PURPOSE: This study uses data collected as part of the Well-Being of Adolescents in Vulnerable Environments study to (1) compare the perceptions of neighborhood-level factors among adolescents across five different urban sites; (2) examine the associations between factors within the physical and social environments; and (3) examine the influence of neighborhood-level factors on two different health outcomes-violence victimization in the past 12 months and ever smoked.

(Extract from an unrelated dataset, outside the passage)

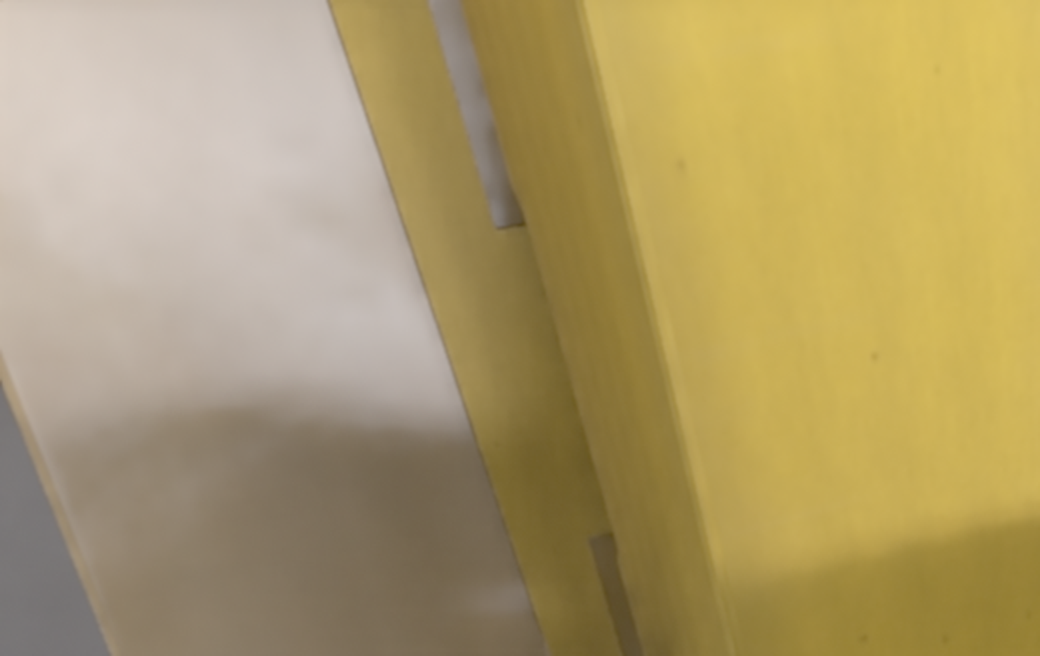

METHODS: Across five urban sites (Baltimore, New Delhi, Johannesburg, Ibadan, and Shanghai), 2,320 adolescents aged 15-19 years completed a survey using audio computer-assisted self-interview technology. To recruit adolescents, each site used a respondent-driven sampling method, which consisted of selecting adolescents as "seeds" to serve as the initial contacts for recruiting the entire adolescent sample. All analyses were conducted with Stata 13.1 statistical software, using complex survey design procedures. To examine associations between neighborhood-level factors and among our two outcomes, violence victimization and ever smoked, bivariate and multivariate analyses were conducted.

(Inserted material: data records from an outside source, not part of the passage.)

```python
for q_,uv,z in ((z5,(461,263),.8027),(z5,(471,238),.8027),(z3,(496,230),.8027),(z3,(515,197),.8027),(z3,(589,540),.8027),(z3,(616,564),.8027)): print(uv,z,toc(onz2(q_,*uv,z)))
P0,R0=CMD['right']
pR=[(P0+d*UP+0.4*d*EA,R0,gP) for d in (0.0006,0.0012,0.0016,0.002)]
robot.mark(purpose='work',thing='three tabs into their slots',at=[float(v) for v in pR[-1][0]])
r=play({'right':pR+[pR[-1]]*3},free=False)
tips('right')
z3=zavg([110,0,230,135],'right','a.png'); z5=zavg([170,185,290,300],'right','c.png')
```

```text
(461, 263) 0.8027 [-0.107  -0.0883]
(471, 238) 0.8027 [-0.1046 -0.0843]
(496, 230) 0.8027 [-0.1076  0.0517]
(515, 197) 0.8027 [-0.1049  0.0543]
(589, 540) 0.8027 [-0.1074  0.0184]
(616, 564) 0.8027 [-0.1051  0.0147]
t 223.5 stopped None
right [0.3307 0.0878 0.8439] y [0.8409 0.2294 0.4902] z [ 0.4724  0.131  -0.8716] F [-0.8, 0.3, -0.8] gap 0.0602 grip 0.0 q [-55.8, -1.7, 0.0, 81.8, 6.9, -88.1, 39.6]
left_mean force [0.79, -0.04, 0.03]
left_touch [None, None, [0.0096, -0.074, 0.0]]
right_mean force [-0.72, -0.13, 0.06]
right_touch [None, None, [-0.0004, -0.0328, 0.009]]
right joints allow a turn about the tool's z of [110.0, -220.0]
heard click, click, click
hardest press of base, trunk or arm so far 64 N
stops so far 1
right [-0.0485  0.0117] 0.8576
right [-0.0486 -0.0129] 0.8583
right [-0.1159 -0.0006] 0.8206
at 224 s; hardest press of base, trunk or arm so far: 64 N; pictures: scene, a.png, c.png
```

RESULTS: Across sites, there was great variability in how adolescents perceived their neighborhoods. Overall, adolescents from Ibadan and Shanghai held the most positive perceptions about their neighborhoods, whereas adolescents from Baltimore and Johannesburg held the poorest. In New Delhi, despite females having positive perceptions about their safety and sense of social cohesion, they had the highest sense of fear and the poorest perceptions about their physical environment. The study also found that one of the most consistent neighborhood-level factors across sites and outcomes was witnessing community violence, which was significantly associated with smoking among adolescents in New Delhi and Johannesburg and with violence victimization across nearly every site except Baltimore. No other neighborhood-level factor exerted greater influence.

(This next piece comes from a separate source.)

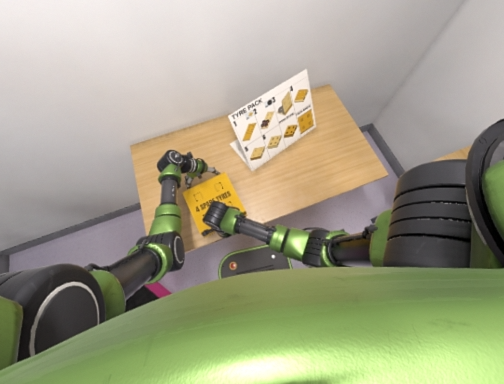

CONCLUSIONS: This study confirms the important associations between perceptions of a neighborhood and adolescent health. At the same time, it demonstrates that not all neighborhood-level factors are associated with adolescent health outcomes in the same way across different urban contexts. Further longitudinal research is needed to examine the direction of causation between adolescent health neighborhood contexts and health outcomes and the reasons for why different urban contexts may exert varying levels of influence on the health of adolescents.